As de pique et Reine de cœur : la littérature avec Éric Allard

Éric ALLARD, Les écrivains nuisent gravement à la littérature, Cactus Inébranlable, 2018, 88 p., 9 €, ISBN : 978-2-930659-68-8

allard les ecrivains nuisent gravement a la litterature.jpg

Éric Allard a de l’esprit et un amour de la littérature suffisamment fin pour pouvoir la taquiner, la moquer ou même la houspiller. Dans son livre récent Les écrivains nuisent gravement à la littérature, il nous offre,  de page en page, ses «Maux d’auteurs, vices de lecture et autres calamités littéraires » avec la jubilation d’un amoureux attentif.

Nous entrons dans une époque singulière de l’histoire littéraire où on distingue nettement 30l’écriture de la littérature. On constate de plus en plus une floraison de livres appartenant plus au genre  « Loisirs et divertissements » qu’à une solide littérature. Qu’est-ce qui ferait la différence ?  Les lieux communs, les situations sans autre motif que la « description » de ce que les naïfs nomment le réel et surtout une coulée de bons sentiments qui semble enfler de jour en jour…

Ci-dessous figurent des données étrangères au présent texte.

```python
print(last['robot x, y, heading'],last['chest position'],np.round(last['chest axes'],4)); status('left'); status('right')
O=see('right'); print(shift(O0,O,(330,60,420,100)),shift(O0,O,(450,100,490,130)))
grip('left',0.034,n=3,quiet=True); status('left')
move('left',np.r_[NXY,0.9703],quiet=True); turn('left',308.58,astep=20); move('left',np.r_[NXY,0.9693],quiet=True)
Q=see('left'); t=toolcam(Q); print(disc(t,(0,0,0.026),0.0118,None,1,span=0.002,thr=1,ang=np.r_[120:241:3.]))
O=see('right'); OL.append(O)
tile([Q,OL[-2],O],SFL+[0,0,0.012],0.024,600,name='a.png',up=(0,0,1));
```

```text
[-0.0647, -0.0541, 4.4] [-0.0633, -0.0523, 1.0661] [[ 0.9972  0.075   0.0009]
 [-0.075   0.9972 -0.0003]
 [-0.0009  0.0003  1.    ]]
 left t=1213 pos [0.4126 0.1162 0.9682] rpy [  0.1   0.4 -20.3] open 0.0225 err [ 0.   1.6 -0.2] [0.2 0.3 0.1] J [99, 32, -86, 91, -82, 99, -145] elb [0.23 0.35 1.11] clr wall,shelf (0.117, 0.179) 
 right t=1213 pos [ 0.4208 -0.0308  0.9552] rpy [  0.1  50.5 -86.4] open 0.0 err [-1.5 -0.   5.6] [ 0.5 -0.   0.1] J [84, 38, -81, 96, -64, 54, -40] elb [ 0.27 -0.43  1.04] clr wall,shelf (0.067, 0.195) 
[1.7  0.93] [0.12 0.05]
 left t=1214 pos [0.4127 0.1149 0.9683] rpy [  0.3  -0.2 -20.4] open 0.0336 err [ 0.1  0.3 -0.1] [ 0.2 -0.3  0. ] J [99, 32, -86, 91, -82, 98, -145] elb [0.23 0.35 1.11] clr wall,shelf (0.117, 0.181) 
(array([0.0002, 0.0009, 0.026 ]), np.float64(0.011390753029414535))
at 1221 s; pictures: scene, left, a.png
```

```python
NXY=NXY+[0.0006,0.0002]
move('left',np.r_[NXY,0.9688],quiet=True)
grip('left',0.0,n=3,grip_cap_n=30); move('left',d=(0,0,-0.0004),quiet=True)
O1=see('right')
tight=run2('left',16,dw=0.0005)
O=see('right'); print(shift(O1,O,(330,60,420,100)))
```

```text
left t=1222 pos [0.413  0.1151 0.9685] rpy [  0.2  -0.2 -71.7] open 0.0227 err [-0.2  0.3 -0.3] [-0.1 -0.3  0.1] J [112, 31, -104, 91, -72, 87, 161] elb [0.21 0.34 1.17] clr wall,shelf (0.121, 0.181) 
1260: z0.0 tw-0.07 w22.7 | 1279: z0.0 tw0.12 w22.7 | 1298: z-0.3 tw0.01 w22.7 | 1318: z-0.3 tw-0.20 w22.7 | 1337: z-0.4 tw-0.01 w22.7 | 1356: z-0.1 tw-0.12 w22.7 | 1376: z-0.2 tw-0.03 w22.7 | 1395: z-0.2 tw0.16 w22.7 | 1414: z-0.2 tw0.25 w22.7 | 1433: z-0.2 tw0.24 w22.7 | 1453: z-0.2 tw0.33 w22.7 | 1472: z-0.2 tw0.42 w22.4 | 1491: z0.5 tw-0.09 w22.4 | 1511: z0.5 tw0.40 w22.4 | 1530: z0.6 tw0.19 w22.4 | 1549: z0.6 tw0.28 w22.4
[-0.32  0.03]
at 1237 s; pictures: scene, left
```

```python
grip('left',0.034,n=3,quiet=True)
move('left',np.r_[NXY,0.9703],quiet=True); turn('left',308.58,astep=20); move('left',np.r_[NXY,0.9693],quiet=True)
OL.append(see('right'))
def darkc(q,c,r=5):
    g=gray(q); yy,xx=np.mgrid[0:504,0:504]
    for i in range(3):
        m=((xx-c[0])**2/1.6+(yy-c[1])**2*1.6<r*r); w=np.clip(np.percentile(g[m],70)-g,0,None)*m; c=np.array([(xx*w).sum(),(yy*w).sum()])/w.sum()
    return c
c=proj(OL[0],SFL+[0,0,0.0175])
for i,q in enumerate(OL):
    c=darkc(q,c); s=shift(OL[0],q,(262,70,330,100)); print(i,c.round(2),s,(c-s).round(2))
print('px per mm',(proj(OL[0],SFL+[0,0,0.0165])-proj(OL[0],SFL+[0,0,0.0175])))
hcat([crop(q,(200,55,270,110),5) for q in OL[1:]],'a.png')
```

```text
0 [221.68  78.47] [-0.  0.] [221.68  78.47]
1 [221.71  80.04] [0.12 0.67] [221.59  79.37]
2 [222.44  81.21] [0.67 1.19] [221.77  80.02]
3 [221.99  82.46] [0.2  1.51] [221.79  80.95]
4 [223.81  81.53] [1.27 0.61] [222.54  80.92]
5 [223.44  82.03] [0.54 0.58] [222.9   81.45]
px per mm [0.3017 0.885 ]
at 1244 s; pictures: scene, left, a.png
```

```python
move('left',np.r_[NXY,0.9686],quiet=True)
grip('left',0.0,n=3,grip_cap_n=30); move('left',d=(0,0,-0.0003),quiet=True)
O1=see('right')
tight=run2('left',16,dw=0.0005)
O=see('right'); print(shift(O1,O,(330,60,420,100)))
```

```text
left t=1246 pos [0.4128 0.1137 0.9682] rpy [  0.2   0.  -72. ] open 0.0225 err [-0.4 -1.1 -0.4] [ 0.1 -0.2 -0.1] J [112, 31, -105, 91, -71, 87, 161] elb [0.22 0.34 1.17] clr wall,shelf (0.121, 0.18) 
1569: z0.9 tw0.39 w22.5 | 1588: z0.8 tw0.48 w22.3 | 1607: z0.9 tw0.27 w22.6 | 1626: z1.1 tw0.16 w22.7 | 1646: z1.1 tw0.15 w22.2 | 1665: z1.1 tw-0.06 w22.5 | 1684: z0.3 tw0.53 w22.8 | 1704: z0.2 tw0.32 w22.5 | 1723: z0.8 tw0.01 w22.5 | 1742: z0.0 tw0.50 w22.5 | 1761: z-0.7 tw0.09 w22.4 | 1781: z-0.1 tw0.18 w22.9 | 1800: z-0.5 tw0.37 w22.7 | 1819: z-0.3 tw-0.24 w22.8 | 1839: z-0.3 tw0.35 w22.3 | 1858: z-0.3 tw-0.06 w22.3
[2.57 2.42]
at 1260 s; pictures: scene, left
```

La littérature est une mère dévorante, une ogresse qui engloutit ses enfants au fil des siècles. Certains échappent, mais la plupart sont engloutis dans un rêve sans fin. Éric Allard au long de ces aphorismes, pique, attaque, moque, démonte les turlupinades de ce milieu si comique dans ses manigances faussement secrètes.

Tout y passe : la vanité, les ronds de jambe, les chefs-d’œuvre dégonflés, les illusions perdues… Mais le sourire et  le rire sont régulièrement au rendez-vous de la lecture.

Éric Allard ne manie pas la caricature dans un esprit de cruelle moquerie, il stimule, il honore, il vilipende, il dit sa jubilation et son amour de cette étrange bête qu’est la littérature.

C’est là qu’elle a bien besoin d’être aimée, cette littérature, dans un temps où le récit passe d’abord par l’image et l’imaginaire collectif par les flux numériques. Les livres sont de plus en plus d’étranges animaux qui marchent comme les manchots sur la banquise, se saluant comme des fantômes de Delvaux, le cœur palpitant en scrutant le cachalot blanc qui rôde pour les engloutir. C’est que cette baleine blanche, la littérature, en a dévoré tant depuis des siècles, des manchots-écrivains….

Et Allard les connaît, les reconnaît, les retrouve sous nos traits, dans nos livres, c’est drôle, émouvant, piquant et inventif.

Les écrivains nuisent gravement la littérature est un titre formidable, il résume le drame, parfois la tragédie, qui se joue au cœur des désirs littéraires.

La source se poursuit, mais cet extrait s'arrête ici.